Bei Bewusstlosigkeit
• Beim Kind bleiben
• Atemwege freihalten
• In eine seitliche Position bringen: je nach Alter am Arm tragend oder stabile Seitenlage
Sollte das Kind „nur” brüllen, muss man es während der folgenden drei Tage genau beobachten. Und ganz besonders in den ersten 24 Stunden: Wenn es Kopfweh bekommt, erbricht oder besonders müde ist – ab mit ihm ins Krankenhaus!
„Unblutige Kopfverletzung“ / Sofortmaßnahmen
• Bei Bewusstlosigkeit (Reaktion siehe oben) und/oder Flüssigkeitsaustritt aus Ohr oder Nase sofort ins Krankenhaus
• Sonst: Genaue Beobachtung über 72 Stunden
Kinder-Ambulanz doch noch aufsuchen:
• Bei Erbrechen
• Bei Kopfschmerzen
• Bei verändertem Verhalten (zu ruhig oder müde)
• Wenn das Kind in der Nacht nicht aufweckbar ist (testen!)
Gehirnerschütterung
Eine Gehirnerschütterung ist ein leichtes Schädel-Hirn-Trauma, das von selbst wieder ausheilt.
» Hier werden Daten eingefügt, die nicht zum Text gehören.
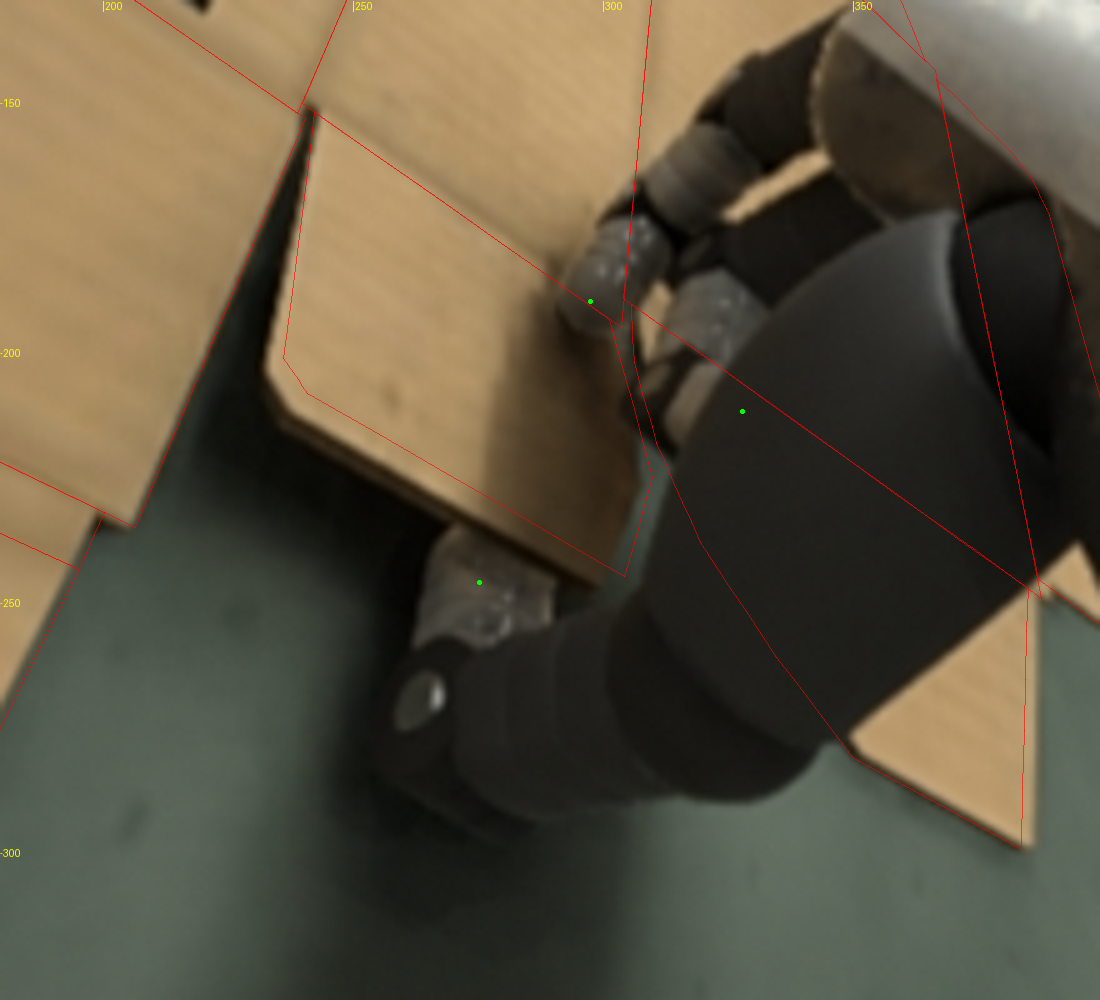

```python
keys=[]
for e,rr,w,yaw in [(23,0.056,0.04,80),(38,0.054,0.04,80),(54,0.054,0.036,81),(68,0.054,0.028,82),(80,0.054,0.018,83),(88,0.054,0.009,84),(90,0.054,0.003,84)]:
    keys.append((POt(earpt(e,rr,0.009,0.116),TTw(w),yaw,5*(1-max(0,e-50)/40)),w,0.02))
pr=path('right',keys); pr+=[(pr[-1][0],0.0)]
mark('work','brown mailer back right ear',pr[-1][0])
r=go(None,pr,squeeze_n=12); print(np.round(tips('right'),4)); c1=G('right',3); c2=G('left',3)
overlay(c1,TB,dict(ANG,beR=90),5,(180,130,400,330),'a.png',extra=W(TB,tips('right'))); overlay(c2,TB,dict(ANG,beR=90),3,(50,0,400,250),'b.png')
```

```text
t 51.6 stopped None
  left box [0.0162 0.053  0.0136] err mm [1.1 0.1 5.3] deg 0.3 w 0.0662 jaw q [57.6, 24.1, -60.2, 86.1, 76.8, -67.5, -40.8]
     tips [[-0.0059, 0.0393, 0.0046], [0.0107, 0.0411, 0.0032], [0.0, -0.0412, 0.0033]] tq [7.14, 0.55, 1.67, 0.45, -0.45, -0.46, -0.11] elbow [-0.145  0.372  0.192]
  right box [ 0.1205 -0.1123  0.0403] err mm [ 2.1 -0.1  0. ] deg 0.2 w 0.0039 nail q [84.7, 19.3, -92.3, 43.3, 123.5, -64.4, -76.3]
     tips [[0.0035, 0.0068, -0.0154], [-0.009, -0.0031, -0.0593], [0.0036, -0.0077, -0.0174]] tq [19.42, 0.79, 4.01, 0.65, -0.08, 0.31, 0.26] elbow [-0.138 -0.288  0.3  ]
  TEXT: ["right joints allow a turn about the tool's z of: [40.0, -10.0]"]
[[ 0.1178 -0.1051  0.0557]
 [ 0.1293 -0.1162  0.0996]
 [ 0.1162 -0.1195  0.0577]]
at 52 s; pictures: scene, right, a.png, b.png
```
Wenn ein Kind massiv „auf den Kopf gefallen ist”, sollte es also ruhen – am besten im Bett. Job der Betreuungsperson ist dann: abwarten und beobachten. Beim Thema Bettruhe funktioniert durchaus der Umkehrschluss: Wenn der kleine Wirbelwind eine Gehirnerschütterung hat, bleibt er tatsächlich liegen. Kinder verhalten sich grundsätzlich ihrem Zustand entsprechend. Die Gehirnerschütterung selbst muss nicht behandelt werden. Zeigt sich aber eines der oben genannten Symptome (Erbrechen, Kopfschmerzen, Verhaltensänderung), macht man sich lieber auf den Weg ins Krankenhaus zwecks Abklärung. Verunsicherten Eltern empfiehlt Gudrun Burda: „Sie können sich gerne in jedem Fall an eine Kinder- Ambulanz wenden. Dort erklärt man Ihnen, was beim Kind beobachtet und kontrolliert werden sollte (etwa: in der Nacht testen, ob sich die kleine Schlafmütze wecken lässt) und aus welchem Grund (Gefahr einer Gehirnblutung!).“ Fühlen sich Eltern in der Lage für diese Beobachtung, können sie ihr Kind zu Hause weiterbetreuen. Andernfalls – etwa wenn Eltern beim ersten Kind recht unsicher sind – wird es ein bis zwei Tage stationär aufgenommen.
Gehirnblutung
Bei einer Kopfverletzung durch Schlag oder Sturz kann es zu Hirnblutungen kommen. Diese Mikro-Blutungen sind Sicker-Blutungen und machen sich oft erst nach Stunden bemerkbar („luzides Intervall”). Darum ist eine Verhaltensbeobachtung des verletzten Sprösslings über eine Zeitspanne von drei Tagen so wichtig. Bringt man das „angeschlagene” Kind ins Krankenhaus, wird vermutlich ein Röntgen oder ein CT (Computertomographie) gemacht. Ist dort eine Gehirnblutung erkennbar, wird der Mini- Patient bzw. die Mini-Patientin weiterhin genau beobachtet. Oft reicht es abzuwarten, dass sich die Blutung selbst abdrückt und so stoppt. Andernfalls kann es notwendig sein, den gestiegenen Hirndruck zu senken – meist durch einen neurochirurgischen Eingriff.
Schädelbasisbruch
Dieses Worst-Case-Szenario wünscht sich kein Elternteil. Erkennen sollte man es trotzdem können – nämlich daran, dass Hirnflüssigkeit aus Nase oder Ohren austritt. Ein solcherart verletztes Kind ist auch immer bewusstlos und erbricht meist. Es gilt jedenfalls: Sofort Rettung rufen! (Siehe Kästchen oben) „Klassische” Ursachen für einen Schädelbasisbruch sind Fahrrad- oder Autounfälle. Gudrun Burda appelliert in diesem Zusammenhang: „Schnallen Sie Ihr Kind immer an!“ … Sie behandelt gerade eine kleine Patientin, die durch die Windschutzscheibe flog! Bei einer Schädelbasisfraktur kommt es zu einem Riss der Gehirnhaut – daher kann Flüssigkeit austreten. Wegen der Gefahr einer Bakterieninfektion werden Antibiotika verabreicht. Die gebrochene Schädelkapsel heilt – wenn nichts verschoben ist – nach einigen Tagen selbst oder muss operativ „gerichtet” werden.
Nicht vergessen!
Rettung / Notarzt: 144
EU-Notruf: 112 (Rettung, Feuerwehr, Polizei – funktioniert auch in Österreich!)